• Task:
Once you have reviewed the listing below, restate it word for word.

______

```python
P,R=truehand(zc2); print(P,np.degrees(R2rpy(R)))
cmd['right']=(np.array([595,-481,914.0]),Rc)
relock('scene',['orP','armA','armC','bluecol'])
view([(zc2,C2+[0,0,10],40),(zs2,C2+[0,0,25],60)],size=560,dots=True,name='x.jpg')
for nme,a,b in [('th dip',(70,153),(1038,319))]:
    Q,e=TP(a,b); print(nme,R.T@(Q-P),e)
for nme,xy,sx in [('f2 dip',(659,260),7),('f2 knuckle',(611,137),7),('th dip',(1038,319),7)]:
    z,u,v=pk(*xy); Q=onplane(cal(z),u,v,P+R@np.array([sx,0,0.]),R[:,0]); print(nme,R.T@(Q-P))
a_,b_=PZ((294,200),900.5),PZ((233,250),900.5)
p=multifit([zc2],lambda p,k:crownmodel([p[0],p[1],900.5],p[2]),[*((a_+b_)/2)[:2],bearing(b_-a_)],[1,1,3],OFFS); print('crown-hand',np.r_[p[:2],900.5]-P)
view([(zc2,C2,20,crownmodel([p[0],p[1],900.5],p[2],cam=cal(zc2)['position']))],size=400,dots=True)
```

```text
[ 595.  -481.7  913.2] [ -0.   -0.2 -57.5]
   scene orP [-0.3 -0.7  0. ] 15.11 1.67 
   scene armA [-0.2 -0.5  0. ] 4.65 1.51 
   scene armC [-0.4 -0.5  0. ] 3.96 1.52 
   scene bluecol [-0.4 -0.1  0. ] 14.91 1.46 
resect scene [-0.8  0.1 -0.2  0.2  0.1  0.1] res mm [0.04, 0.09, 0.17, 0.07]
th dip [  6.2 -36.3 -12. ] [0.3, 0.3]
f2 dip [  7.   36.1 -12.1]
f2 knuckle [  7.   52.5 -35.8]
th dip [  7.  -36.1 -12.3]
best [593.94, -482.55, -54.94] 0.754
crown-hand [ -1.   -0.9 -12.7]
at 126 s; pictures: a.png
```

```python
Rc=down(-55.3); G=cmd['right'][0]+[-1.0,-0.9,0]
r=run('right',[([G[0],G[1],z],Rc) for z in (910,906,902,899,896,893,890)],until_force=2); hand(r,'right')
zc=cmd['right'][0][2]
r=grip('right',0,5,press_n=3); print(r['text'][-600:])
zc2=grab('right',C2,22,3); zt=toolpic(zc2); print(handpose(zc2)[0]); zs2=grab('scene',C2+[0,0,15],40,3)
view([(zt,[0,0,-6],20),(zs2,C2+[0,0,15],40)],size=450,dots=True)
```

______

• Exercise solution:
```python
P,R=truehand(zc2); print(P,np.degrees(R2rpy(R)))
cmd['right']=(np.array([595,-481,914.0]),Rc)
relock('scene',['orP','armA','armC','bluecol'])
view([(zc2,C2+[0,0,10],40),(zs2,C2+[0,0,25],60)],size=560,dots=True,name='x.jpg')
for nme,a,b in [('th dip',(70,153),(1038,319))]:
    Q,e=TP(a,b); print(nme,R.T@(Q-P),e)
for nme,xy,sx in [('f2 dip',(659,260),7),('f2 knuckle',(611,137),7),('th dip',(1038,319),7)]:
    z,u,v=pk(*xy); Q=onplane(cal(z),u,v,P+R@np.array([sx,0,0.]),R[:,0]); print(nme,R.T@(Q-P))
a_,b_=PZ((294,200),900.5),PZ((233,250),900.5)
p=multifit([zc2],lambda p,k:crownmodel([p[0],p[1],900.5],p[2]),[*((a_+b_)/2)[:2],bearing(b_-a_)],[1,1,3],OFFS); print('crown-hand',np.r_[p[:2],900.5]-P)
view([(zc2,C2,20,crownmodel([p[0],p[1],900.5],p[2],cam=cal(zc2)['position']))],size=400,dots=True)
```

```text
[ 595.  -481.7  913.2] [ -0.   -0.2 -57.5]
   scene orP [-0.3 -0.7  0. ] 15.11 1.67 
   scene armA [-0.2 -0.5  0. ] 4.65 1.51 
   scene armC [-0.4 -0.5  0. ] 3.96 1.52 
   scene bluecol [-0.4 -0.1  0. ] 14.91 1.46 
resect scene [-0.8  0.1 -0.2  0.2  0.1  0.1] res mm [0.04, 0.09, 0.17, 0.07]
th dip [  6.2 -36.3 -12. ] [0.3, 0.3]
f2 dip [  7.   36.1 -12.1]
f2 knuckle [  7.   52.5 -35.8]
th dip [  7.  -36.1 -12.3]
best [593.94, -482.55, -54.94] 0.754
crown-hand [ -1.   -0.9 -12.7]
at 126 s; pictures: a.png
```

```python
Rc=down(-55.3); G=cmd['right'][0]+[-1.0,-0.9,0]
r=run('right',[([G[0],G[1],z],Rc) for z in (910,906,902,899,896,893,890)],until_force=2); hand(r,'right')
zc=cmd['right'][0][2]
r=grip('right',0,5,press_n=3); print(r['text'][-600:])
zc2=grab('right',C2,22,3); zt=toolpic(zc2); print(handpose(zc2)[0]); zs2=grab('scene',C2+[0,0,15],40,3)
view([(zt,[0,0,-6],20),(zs2,C2+[0,0,15],40)],size=450,dots=True)
```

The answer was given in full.